This Learning Curve on Omega-3 fats is sponsored by Burnbrae Farms.

Omega-3s are something I get asked about a lot. A while back, we used to recommend that people consume omega-3s for everything from cardiac health to mood disorders, but what does the research say? Do we still need omega-3s? How about omega-6 and omega-9s?

Let’s take a look at what these fats are, how much of them you should be eating, and which foods to find them in!

What are Omega-3s?

Omega-3 fats are what we call ‘essential fats:’ they can’t be made by the body, so we need to consume them in food or supplements.

Omega-3s include ALA (alpha-linolenic acid), DHA (docosahexaenoic acid), and EPA (eicosapentaenoic acid).

ALA is present in plant foods like flax and vegetable oils, and it needs to be converted by the body into DHA and EPA before it can be utilized. This conversion process is extremely inefficient though, so although you may be consuming plenty of ALA, only a very small amount – like, 1-10% – ends up being turned into DHA and EPA. The rest is used for energy just like any other fat.

EPA is used to produce eicosanoids, which are signaling molecules that increase or reduce inflammation and other immune responses. When you get a fever, or you sprain your ankle and it gets red and hot, or when you start sneezing from pollen in the spring, these reactions are your eicosanoids at work. Eicosanoids can also reduce inflammation, which is very important for health.

DHA helps form your skin and the retinas in your eyes. And even though my baby factory is closed, it’s important for some of you to know that DHA is crucial during pregnancy and infancy to ensure the normal development of baby’s brain, eyes and nerves. It’s also important for adult brains, too.

Good sources of EPA and DHA include fatty fish, enriched eggs, and algae.

What are the benefits of omega-3 fats?

We know that omega-3s can help decrease triglycerides, and that its consumption may be associated with a lower risk for coronary heart disease, although the research is less than conclusive.

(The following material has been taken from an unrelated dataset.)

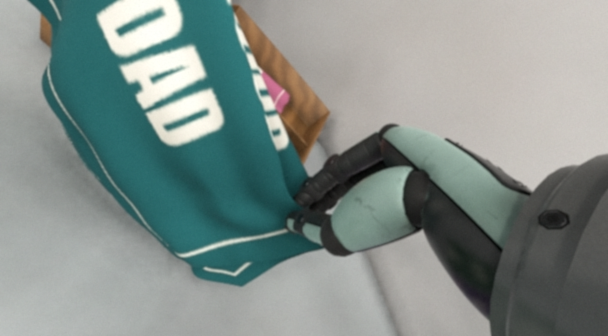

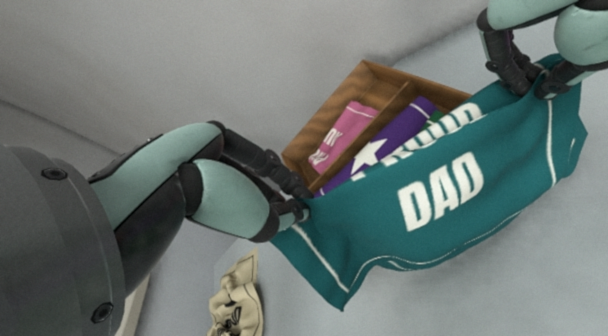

Scientists are studying links between adequate omega-3 fat intake and high blood pressure, dementia, age-related macular degeneration and some cancers. Their effect on mood has been studied extensively, but the verdict remains inconclusive.

What we know is that the ratio of omega-3s to omega-6s is important – before the world was industrialized, our ratio of omega-3s to omega 6s was around 1:4. Now, it’s 1:15. The ideal ratio is debatable, but we do know that not getting enough omega-3’s can throw this ratio off unfavourably, possibly leading to inflammation and chronic disease. A balanced (low) ratio may be associated with lower cardiovascular risk and lower levels of inflammation.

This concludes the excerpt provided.